Identificamos, por tanto, três elementos estruturantes no sucesso do Zé Gotinha em seu impacto na melhoria da comunicação do Plano Nacional de Imunização:

  • Afeto: mudou a abordagem pelo medo – de "seu filho terá uma vida ruim se pegar tal doença” para uma abordagem acolhedora, humanizando e focando no processo de vacinação e não nas consequências racionais que determinada doença pode causar.
  • Simplificou a comunicação unificando e centralizando as mensagens a partir de um único personagem, algo essencial para ter o alcance e abrangência do Brasil por inteiro.
  • Consistência, a importância da repetição e da insistência para gerar movimento e mudança de comportamento na sociedade. O Plano Nacional de Imunização existe desde 1973, com constantes aprimoramentos em sua forma de comunicação, como o surgimento do Zé Gotinha em 1986. Em 2015, a média de cobertura nacional era de 97% (4).

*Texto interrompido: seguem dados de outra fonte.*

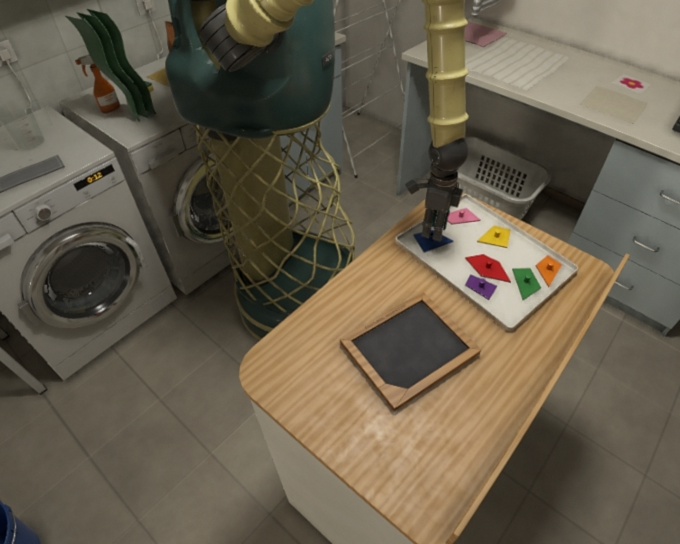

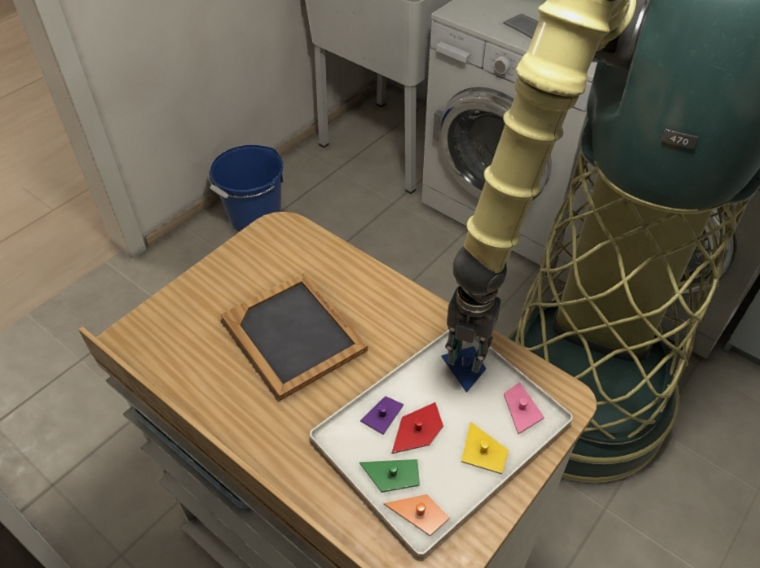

No projeto do Nelson da Silva Neto, estamos buscando uma posição ideal entre um personagem com intenção original de impacto, mas que também tenha um universo construído para gerar engajamento e envolvimento a longo prazo, bem como a sustentabilidade que esse engajamento oportuniza. Um personagem que consiga entreter e informar a maioria dos brasileiros, especialmente os que possuem pouco acesso ao conceito de primeira infância. Seja nas redes sociais, numa série, num filme, num HQ ou numa exposição.

(0)
O que é A Primeira Infância

(1)
Sam Sternin, consultant focussed on helping local communities and organizations build capacity to address the development challenges they face across sub-Saharan Africa, South and Southeast Asia in a range of fields from water & sanitation, public health (maternal health, adolescent health, vaccination, etc.) and nutrition, to micro-finance, pro-poor urban development, disaster management and adolescent girls’ empowerment.

(2)
Criação, em parceria com a UNICEF, da família do Zé Gotinha em 1994 como forma de comunicar todo o ciclo de vacinação e cuidados infantis, do pré-natal ao crescimento da criança. Fonte: Biblioteca da Organização Pan-Americana de Saúde

(3)
BRASIL. Ministério da Saúde. Secretaria de Vigilância em Saúde. Programa Nacional de Imunizações (PNI): 40 anos.

​​NASCIMENTO, D.; MARANHÃO, E. Uma gota, duas doses: Criança sadia, em paralisia. In.: NASCIMENTO, D.; CARVALHO, D. (orgs). Uma história brasileira das doenças. Brasília: Paralelo 15, 2004.